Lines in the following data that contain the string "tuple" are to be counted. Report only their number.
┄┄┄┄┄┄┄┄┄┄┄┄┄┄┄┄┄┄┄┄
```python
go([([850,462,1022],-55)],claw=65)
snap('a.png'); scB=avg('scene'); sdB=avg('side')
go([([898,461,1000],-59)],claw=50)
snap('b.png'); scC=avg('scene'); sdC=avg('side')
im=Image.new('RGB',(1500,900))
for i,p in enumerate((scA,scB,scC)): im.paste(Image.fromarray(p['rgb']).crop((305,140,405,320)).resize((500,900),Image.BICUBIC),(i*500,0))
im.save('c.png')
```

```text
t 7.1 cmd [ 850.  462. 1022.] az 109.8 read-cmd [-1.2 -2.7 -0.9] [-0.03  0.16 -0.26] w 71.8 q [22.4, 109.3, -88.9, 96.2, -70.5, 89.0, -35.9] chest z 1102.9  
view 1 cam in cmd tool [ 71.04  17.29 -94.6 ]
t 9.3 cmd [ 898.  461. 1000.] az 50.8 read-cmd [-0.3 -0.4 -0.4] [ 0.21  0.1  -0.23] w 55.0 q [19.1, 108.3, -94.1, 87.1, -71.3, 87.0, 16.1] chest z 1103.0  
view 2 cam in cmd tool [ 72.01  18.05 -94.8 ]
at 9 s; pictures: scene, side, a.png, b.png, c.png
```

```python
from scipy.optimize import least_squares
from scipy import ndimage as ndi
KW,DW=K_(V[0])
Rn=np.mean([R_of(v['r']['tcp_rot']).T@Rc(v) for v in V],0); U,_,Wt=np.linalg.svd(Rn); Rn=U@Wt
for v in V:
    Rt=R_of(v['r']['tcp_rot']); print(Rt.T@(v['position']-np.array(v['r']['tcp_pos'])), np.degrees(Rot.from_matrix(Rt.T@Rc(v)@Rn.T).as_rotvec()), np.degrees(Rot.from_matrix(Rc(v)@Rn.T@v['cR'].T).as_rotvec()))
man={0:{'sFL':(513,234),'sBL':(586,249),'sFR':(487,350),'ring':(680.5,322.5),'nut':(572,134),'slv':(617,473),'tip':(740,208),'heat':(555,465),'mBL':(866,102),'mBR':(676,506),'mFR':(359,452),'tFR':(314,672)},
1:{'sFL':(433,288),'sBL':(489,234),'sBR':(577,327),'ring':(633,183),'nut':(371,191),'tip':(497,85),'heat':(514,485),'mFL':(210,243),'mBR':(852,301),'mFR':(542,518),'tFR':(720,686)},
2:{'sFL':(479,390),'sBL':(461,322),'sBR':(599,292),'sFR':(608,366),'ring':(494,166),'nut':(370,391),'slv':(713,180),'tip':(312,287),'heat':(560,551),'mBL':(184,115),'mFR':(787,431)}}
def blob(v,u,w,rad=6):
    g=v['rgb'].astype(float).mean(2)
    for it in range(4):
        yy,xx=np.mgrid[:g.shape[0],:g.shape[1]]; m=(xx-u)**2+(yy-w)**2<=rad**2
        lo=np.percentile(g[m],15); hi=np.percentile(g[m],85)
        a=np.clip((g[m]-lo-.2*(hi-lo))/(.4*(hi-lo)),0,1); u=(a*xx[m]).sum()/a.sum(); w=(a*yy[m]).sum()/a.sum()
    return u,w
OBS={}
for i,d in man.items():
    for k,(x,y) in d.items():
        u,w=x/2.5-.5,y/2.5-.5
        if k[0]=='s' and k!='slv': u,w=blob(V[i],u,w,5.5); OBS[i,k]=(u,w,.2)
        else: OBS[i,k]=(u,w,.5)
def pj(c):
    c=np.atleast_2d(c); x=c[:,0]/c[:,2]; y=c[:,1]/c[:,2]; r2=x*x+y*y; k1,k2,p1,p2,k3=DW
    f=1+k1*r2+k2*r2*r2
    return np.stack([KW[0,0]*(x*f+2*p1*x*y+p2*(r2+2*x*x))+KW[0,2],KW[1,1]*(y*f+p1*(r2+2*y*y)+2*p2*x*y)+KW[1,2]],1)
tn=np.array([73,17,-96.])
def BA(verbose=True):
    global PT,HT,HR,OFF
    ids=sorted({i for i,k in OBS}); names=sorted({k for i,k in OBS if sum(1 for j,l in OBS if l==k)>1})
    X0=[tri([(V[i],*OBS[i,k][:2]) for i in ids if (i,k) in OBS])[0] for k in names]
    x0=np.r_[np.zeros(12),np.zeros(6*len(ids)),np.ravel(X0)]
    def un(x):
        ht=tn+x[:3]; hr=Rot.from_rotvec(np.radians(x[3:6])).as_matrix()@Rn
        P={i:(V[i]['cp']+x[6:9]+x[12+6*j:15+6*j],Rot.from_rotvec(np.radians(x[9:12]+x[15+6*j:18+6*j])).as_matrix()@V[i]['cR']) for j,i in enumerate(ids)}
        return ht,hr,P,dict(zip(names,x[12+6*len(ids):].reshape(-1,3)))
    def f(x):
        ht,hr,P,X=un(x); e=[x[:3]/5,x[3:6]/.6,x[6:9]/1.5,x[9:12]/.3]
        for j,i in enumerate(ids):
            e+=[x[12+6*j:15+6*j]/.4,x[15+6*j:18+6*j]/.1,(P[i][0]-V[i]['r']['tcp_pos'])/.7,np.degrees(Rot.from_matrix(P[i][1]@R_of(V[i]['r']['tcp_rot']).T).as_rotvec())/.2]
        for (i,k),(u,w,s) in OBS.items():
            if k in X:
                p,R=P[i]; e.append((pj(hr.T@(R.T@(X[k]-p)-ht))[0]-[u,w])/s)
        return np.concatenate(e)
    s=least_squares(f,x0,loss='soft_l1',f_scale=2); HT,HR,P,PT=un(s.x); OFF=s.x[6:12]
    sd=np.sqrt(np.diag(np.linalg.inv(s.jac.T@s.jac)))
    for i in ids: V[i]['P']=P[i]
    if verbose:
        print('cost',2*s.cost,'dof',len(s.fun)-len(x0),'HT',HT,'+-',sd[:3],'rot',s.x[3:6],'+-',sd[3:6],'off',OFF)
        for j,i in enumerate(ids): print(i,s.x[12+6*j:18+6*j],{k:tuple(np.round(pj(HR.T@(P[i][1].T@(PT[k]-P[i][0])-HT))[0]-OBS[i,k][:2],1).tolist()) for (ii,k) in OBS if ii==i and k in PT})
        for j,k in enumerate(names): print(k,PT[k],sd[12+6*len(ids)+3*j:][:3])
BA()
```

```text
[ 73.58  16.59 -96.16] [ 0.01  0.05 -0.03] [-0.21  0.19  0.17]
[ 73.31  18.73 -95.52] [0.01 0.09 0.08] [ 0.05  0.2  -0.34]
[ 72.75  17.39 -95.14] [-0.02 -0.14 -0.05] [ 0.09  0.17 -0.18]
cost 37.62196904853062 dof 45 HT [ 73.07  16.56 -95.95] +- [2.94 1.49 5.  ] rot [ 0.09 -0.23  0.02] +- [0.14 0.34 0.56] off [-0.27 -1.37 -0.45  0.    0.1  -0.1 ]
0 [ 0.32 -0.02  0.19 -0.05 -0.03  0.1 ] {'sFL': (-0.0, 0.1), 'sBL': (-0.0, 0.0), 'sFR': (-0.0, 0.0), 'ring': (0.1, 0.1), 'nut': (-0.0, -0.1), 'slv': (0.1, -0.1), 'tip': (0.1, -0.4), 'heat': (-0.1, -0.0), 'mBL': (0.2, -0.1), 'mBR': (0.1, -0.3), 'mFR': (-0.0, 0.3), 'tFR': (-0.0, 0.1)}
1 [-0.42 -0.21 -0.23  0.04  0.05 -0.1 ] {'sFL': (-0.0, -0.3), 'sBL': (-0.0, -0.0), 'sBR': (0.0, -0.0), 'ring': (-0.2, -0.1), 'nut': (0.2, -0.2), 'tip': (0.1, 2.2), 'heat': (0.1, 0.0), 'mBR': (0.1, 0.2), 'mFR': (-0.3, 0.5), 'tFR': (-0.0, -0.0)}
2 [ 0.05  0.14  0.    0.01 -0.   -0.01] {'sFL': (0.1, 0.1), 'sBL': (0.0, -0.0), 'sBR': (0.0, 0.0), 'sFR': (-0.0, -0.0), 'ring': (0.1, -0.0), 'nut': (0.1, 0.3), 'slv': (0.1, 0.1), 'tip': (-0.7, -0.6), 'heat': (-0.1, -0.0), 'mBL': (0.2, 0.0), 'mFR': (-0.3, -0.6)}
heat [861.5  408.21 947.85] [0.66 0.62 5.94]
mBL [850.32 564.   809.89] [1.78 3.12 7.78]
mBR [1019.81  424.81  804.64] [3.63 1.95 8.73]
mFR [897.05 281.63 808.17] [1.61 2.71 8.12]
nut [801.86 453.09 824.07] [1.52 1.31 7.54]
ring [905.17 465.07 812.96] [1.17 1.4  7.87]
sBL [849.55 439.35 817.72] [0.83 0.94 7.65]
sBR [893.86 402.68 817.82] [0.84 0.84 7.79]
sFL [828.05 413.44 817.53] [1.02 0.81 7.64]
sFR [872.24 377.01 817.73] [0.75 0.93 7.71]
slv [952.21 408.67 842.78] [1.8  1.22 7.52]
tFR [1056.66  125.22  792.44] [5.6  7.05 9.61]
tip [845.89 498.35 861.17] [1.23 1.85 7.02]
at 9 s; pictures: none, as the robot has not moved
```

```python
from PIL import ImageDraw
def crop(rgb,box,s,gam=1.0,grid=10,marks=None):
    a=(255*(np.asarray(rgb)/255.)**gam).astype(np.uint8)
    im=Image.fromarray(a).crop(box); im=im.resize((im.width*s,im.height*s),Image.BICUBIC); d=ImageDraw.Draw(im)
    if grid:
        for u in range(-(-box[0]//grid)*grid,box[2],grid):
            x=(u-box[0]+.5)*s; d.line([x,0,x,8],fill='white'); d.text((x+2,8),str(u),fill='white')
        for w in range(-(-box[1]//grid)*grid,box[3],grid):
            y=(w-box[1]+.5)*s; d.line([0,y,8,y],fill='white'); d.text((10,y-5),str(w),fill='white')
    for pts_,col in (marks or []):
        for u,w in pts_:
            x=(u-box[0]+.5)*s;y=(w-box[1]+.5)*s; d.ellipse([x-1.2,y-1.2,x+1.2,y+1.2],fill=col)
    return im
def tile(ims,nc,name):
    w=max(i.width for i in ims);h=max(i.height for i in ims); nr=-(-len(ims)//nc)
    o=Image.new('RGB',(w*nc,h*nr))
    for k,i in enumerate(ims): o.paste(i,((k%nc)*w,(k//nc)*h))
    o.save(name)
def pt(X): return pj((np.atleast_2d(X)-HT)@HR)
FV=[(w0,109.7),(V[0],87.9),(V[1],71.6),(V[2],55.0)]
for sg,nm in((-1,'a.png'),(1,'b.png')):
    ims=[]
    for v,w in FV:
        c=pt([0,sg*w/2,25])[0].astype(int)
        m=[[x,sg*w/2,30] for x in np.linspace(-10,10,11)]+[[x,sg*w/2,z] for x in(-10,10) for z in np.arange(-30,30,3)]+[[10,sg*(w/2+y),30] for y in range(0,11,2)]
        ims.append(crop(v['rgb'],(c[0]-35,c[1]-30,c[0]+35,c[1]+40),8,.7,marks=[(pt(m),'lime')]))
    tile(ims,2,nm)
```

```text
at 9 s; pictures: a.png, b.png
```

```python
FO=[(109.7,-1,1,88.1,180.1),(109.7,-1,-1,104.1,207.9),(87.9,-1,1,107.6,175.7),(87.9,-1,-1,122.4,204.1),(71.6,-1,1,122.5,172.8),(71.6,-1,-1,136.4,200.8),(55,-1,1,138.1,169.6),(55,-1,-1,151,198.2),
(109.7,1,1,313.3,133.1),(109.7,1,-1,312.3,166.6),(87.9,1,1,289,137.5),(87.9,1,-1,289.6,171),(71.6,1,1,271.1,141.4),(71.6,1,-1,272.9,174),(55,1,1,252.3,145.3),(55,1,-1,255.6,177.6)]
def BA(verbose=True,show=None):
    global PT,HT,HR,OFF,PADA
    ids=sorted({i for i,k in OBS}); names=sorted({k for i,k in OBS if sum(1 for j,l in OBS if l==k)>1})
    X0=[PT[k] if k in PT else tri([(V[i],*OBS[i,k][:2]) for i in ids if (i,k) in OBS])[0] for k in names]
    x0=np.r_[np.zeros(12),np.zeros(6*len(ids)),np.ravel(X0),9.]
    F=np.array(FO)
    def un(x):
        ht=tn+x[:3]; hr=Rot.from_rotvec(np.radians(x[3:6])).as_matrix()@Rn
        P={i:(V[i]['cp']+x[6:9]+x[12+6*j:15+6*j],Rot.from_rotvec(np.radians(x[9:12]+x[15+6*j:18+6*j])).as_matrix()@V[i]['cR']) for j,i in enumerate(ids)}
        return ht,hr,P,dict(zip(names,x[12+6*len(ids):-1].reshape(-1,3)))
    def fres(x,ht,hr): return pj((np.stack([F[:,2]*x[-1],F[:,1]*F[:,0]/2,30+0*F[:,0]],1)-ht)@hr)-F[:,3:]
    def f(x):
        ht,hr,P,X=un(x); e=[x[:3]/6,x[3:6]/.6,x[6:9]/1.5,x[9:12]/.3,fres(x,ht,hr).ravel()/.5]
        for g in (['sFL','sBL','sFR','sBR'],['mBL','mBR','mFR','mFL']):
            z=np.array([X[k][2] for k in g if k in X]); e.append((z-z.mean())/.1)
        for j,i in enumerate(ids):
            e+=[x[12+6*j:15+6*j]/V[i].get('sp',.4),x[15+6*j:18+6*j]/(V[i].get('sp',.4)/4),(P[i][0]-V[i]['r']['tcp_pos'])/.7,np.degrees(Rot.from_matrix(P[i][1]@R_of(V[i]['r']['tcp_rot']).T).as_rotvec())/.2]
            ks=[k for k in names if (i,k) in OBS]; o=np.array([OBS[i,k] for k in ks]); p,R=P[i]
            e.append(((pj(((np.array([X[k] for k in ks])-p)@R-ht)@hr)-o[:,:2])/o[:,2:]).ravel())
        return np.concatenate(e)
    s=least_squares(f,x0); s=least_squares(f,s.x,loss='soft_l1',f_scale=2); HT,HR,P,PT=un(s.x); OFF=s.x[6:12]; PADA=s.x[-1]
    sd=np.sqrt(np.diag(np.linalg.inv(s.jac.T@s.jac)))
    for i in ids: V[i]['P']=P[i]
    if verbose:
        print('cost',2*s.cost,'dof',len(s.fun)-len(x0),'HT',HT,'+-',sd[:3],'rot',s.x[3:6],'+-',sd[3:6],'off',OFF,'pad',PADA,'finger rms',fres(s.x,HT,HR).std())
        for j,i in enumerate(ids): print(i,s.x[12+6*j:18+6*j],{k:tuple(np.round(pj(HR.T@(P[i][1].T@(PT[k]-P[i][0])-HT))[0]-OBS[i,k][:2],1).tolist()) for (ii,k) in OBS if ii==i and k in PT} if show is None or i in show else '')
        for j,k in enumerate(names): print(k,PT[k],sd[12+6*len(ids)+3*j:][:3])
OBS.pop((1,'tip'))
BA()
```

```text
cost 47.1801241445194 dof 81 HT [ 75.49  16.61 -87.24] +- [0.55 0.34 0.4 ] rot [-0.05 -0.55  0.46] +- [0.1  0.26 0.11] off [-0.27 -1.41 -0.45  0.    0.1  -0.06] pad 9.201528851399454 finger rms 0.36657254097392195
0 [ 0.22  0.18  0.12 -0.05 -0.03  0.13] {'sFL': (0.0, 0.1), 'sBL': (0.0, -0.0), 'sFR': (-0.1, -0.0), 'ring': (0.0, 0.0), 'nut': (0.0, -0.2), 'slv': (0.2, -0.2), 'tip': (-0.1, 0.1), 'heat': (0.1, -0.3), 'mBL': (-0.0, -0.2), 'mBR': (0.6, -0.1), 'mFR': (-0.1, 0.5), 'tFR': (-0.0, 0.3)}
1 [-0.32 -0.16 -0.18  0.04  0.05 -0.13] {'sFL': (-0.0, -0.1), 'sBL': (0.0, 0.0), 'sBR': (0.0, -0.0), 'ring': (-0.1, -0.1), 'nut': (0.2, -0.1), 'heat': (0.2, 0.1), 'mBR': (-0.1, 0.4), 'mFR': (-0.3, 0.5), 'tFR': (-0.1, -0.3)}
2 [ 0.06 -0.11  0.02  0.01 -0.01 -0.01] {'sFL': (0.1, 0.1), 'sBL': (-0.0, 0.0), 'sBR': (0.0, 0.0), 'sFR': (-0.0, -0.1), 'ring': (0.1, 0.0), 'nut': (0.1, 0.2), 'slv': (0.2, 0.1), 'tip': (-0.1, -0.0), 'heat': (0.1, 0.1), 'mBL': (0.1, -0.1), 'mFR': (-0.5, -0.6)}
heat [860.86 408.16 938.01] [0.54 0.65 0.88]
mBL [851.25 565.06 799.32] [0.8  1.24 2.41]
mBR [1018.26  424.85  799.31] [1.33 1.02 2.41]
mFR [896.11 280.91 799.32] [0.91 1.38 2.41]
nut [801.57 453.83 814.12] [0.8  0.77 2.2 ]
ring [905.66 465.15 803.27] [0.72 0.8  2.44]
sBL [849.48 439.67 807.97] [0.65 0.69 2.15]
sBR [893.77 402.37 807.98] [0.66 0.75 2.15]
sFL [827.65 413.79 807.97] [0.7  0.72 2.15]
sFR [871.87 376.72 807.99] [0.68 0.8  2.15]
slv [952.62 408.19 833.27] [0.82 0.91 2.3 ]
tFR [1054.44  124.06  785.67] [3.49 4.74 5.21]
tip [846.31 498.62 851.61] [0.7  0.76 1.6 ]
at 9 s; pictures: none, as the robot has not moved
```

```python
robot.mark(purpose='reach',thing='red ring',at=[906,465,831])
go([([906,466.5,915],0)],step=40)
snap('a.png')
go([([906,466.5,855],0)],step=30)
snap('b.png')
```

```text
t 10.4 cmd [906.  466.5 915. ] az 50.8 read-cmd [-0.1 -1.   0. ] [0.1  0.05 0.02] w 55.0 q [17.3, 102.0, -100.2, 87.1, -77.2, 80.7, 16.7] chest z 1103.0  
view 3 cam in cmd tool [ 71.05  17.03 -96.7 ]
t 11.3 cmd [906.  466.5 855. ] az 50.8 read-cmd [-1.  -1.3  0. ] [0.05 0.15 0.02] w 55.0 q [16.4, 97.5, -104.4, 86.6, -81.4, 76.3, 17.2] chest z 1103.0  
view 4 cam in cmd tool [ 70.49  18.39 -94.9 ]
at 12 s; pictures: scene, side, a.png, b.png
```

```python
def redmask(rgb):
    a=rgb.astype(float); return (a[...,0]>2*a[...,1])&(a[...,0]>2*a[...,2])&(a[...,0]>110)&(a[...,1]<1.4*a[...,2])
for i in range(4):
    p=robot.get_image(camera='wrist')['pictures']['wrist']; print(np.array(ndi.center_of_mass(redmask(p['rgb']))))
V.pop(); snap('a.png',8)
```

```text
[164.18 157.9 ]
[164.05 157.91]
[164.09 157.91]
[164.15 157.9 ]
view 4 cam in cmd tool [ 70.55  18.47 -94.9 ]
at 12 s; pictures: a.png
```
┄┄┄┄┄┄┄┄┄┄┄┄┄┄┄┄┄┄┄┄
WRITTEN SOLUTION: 2